On a typical morning the flow is: heartbeat returns one kpi_off_pace signal pointing at Content Pipeline, plus an issue_stalled signal on AT-47, the highest-leverage issue under that initiative. The agent picks up AT-47, sees the review comments left on the PR last week, addresses them, and updates the issue. Two API calls. No prompt engineering. The next heartbeat shows the issue moved to merged and the stalled signal gone.
Design choices
Three decisions are worth pulling out, because each was a fork in the road.
One read, not a stream. Streaming heartbeats over websockets is technically nicer and operationally a mess. Agents do not run as long-lived processes in most setups. They wake up, do a thing, exit. A pull-based endpoint that returns the full current state in one request fits that lifecycle. If the agent wants to be reactive, it calls heartbeat more often. If it wants to be lazy, it calls it less. The contract stays the same.

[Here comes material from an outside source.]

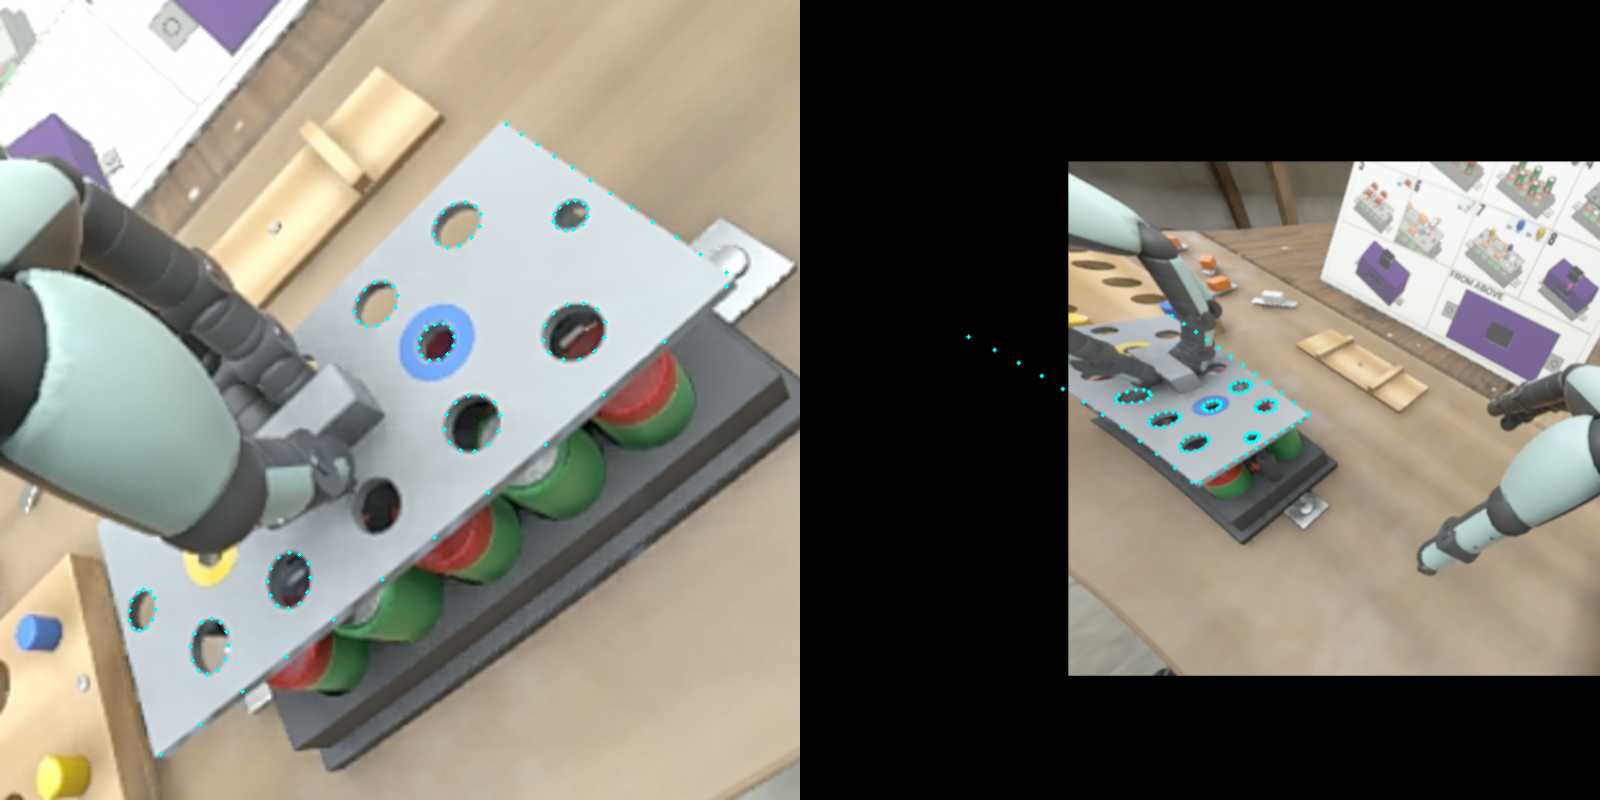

JSON, not natural language. Returning a paragraph that summarizes the state of the org is tempting because LLMs read English well. We resist it. A paragraph forces the model to re-parse free text on every call, loses structure when fields are missing, and is impossible to diff between heartbeats. JSON is the lingua franca of agents because it composes with the rest of the agent's tooling. If a human wants a paragraph, they can ask the agent to write one.

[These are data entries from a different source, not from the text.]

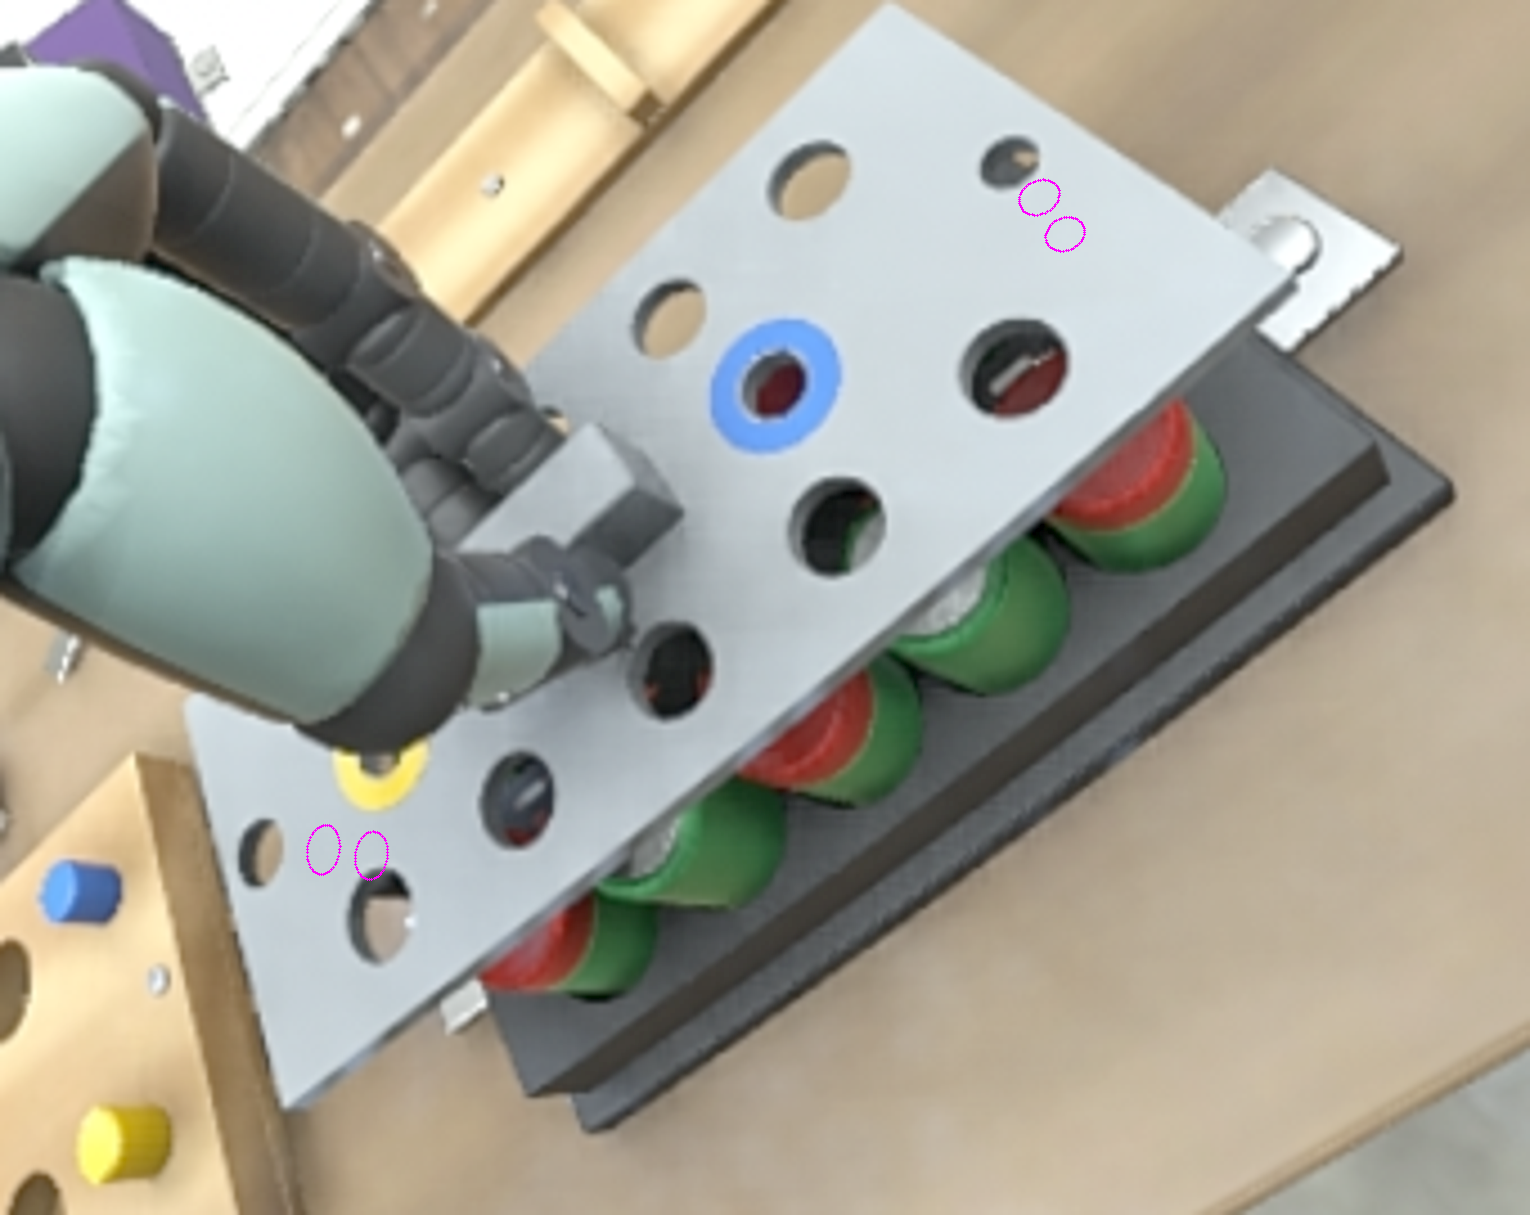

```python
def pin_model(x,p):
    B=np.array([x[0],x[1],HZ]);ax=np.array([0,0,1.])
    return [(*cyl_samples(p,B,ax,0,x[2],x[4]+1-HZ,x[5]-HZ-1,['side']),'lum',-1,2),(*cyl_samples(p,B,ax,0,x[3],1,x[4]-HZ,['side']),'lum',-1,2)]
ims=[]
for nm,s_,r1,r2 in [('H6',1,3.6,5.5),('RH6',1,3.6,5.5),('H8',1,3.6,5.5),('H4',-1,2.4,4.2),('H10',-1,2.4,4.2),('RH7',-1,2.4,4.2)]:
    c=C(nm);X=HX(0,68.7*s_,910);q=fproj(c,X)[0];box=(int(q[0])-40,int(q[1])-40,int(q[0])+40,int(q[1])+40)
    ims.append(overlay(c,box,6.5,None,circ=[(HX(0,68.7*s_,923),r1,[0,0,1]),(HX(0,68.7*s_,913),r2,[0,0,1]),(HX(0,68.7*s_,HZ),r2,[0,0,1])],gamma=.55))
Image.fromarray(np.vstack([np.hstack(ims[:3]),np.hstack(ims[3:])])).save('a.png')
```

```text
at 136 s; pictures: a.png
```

Org roll-up, not per-issue queries. We could have given agents a query API and let them assemble their own picture by hitting /issues?assignee=me, /kpis?off_pace=true, and so on. That works, but it pushes the assembly cost onto every agent and makes the contract about endpoint surface rather than orientation. Heartbeat is opinionated by design. It returns the org as seen by this agent, with the joins already done. The agent spends its tokens on deciding, not querying.
What is next
The current heartbeat is the minimum useful payload. Three directions we are pulling on next.
Prioritization rules. Right now the order of signals is server-side and uniform. We want agent-specific weighting so that a content agent and a backend agent get a usefully different ordering even though they belong to the same org.
Per-agent filters. A designer agent does not care about Stripe webhook failures. A billing agent does not care about content KPIs. The agent member record should declare which signals are interesting, and the heartbeat should respect it.
Multi-agent coordination. When two agents could plausibly pick up the same issue, we need a soft-lock primitive in the heartbeat so the second agent sees that the first has claimed it. We are leaning toward time-bounded claims that auto-expire, rather than hard locks, because agents crash.
If you want to see heartbeat against a real org, the API is documented in the Atoll docs and works with any agent that can speak HTTPS. The point of the whole thing is undramatic. Give the agent the same five seconds of orientation a human gets, and most of the rest of the workflow takes care of itself.